The double-slit experiment with one single photon at a time is the sledge hammer which is designed to kill classical physics and so open to a new form of physics named quantum mechanics as the essence of modern physics.
The experiment consists of sending a sequence of photons one at a time through a double slit in a thin wall and recording the emergence of a macroscopic interference (fringe) pattern on a screen behind assuming a new dot for each new photon.
The pattern is the same as the interference patterns generated by a classical macroscopic wave hitting the wall and generating two macroscopic waves from the slits which interact constructively and destructively and so form a macroscopic fringe pattern on the screen.
We thus have a quantum version of the experiment with one photon at a time and a classical version, both building the same macroscopic fringe pattern on the screen.
The catch of the quantum explanation of the quantum version is that the single photon after somehow passing through the double slit with a left and right slit, somehow appears after the slit in a superposition of "left pass" and "right pass" as two mutually exclusive possibilities carrying an interference pattern of possibilities, which is made real dot by dot on the screen (by "collapse of the wave function").
The sledge hammer argument is now that the quantum version cannot be given a classical explanation because a classical particle/phtoton has to make the choice of "left pass" or "righ pass" which will remain after passing and so does not form any interference pattern, just two one-slit patterns.
The strategy is thus to promote quantum physics by an experiment arranged to show deficiency of classical physics.
Let us take a closer look at the quantum version asking what the physical meaning of "one photon at a time" may be.

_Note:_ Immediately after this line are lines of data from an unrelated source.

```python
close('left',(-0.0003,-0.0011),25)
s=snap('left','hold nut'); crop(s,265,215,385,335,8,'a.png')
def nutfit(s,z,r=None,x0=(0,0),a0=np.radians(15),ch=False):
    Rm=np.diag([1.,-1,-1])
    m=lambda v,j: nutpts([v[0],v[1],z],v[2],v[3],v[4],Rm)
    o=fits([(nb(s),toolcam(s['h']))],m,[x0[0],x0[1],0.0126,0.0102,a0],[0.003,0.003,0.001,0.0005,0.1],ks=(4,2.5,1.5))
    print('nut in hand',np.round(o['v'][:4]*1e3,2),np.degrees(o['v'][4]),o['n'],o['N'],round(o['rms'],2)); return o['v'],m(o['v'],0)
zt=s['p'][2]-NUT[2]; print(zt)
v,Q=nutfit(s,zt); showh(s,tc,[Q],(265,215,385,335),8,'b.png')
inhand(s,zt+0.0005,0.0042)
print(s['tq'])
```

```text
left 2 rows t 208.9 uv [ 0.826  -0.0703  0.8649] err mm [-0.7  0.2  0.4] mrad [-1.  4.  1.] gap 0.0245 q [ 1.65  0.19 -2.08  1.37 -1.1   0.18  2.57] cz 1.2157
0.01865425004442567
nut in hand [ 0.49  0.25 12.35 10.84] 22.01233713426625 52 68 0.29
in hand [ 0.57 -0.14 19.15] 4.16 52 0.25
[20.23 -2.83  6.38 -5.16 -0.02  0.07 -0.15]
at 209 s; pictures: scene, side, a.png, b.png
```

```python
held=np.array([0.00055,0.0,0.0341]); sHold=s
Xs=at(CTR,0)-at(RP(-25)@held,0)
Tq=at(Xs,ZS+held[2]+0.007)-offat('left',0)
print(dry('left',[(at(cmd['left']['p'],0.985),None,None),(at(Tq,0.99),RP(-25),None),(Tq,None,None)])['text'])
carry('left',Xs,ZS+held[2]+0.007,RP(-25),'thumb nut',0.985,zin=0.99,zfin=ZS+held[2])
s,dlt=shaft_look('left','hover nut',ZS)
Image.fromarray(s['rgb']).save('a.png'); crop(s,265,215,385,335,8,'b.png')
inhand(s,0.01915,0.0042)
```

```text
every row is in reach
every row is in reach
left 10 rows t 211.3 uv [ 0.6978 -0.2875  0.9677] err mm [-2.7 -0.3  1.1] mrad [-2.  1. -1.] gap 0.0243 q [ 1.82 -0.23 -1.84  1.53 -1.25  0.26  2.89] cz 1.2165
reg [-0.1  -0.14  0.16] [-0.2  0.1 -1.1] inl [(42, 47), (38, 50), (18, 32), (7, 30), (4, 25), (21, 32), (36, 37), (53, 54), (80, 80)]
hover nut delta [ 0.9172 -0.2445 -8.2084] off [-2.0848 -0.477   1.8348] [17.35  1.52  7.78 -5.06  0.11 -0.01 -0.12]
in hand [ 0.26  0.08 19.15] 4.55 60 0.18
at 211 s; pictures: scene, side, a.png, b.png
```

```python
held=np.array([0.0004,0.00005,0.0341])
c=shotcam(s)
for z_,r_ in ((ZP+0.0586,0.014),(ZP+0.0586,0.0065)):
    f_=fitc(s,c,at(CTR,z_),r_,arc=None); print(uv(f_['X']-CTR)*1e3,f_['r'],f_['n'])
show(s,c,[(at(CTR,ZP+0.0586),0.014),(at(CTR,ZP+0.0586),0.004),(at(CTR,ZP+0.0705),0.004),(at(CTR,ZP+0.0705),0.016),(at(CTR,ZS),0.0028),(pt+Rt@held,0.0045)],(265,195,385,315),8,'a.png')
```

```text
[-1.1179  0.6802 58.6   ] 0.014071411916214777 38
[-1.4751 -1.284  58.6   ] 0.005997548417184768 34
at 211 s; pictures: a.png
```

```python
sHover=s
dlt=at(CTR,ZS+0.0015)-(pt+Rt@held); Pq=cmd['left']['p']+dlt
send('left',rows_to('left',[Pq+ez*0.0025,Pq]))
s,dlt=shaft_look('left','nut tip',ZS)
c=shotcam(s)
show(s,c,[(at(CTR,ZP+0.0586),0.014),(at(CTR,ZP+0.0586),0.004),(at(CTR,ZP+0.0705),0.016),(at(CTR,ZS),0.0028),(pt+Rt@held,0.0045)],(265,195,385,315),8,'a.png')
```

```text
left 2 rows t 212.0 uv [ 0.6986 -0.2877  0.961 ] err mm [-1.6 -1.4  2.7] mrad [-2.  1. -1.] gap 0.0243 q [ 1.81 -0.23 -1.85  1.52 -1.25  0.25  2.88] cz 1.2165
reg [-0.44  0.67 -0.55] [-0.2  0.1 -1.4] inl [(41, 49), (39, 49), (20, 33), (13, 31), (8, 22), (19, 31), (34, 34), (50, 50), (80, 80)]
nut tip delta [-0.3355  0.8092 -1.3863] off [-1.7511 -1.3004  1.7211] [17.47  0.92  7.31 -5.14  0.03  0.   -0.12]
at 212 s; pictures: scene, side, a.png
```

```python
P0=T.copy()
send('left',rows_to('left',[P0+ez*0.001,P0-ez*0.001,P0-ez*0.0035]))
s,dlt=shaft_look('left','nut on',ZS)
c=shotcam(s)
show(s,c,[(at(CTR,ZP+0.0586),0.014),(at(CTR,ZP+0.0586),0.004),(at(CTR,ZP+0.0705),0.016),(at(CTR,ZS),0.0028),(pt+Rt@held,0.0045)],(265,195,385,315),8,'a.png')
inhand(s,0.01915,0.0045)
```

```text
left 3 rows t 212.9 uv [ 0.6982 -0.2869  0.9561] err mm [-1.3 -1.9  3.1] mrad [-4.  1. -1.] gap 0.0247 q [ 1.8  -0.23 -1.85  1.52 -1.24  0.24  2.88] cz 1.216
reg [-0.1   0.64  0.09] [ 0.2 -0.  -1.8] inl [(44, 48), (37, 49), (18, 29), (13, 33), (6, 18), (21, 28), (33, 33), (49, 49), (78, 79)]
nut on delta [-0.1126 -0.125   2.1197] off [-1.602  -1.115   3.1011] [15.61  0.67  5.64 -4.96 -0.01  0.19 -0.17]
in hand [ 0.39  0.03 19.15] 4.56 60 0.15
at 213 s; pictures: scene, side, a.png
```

What is the evidence that only one photon at a time reaches the double slit? How to produce exactly one photon?
It seems that the evidence of "one photon at a time" is that there is "one dot at a time appearing on the screen". The argument is thus that one dot is generated by exactly one photon. Is this really so sure?
What if many photons are in fact involved with the capacity to pass both slits and form a classical real but very weak interference pattern before hitting the screen with a random excitation of one dot. The calibration of the intensity of the source would then be adjusted to produce one dot at a time, which de facto involves many photons capable of generating an intereference pattern with random realistion.
It thus may be possible to explain a "one dot at a time" double slit experiment in terms of classical wave physics. The sledge hammer argument would then vaporise.
PS After a discussion with chatGPT we agree that the one-photon experiment is extreme, but we seem to disagree about the value of extreme experiments to guide development of non-extreme physics. Why not stick to non-extreme experiments for non-extreme physics? What can be learn about normality by pushing into non-normality? What to learn about normal life from extreme violence? chatGPT seems to believe in the value of extremism in physics more than I. And you?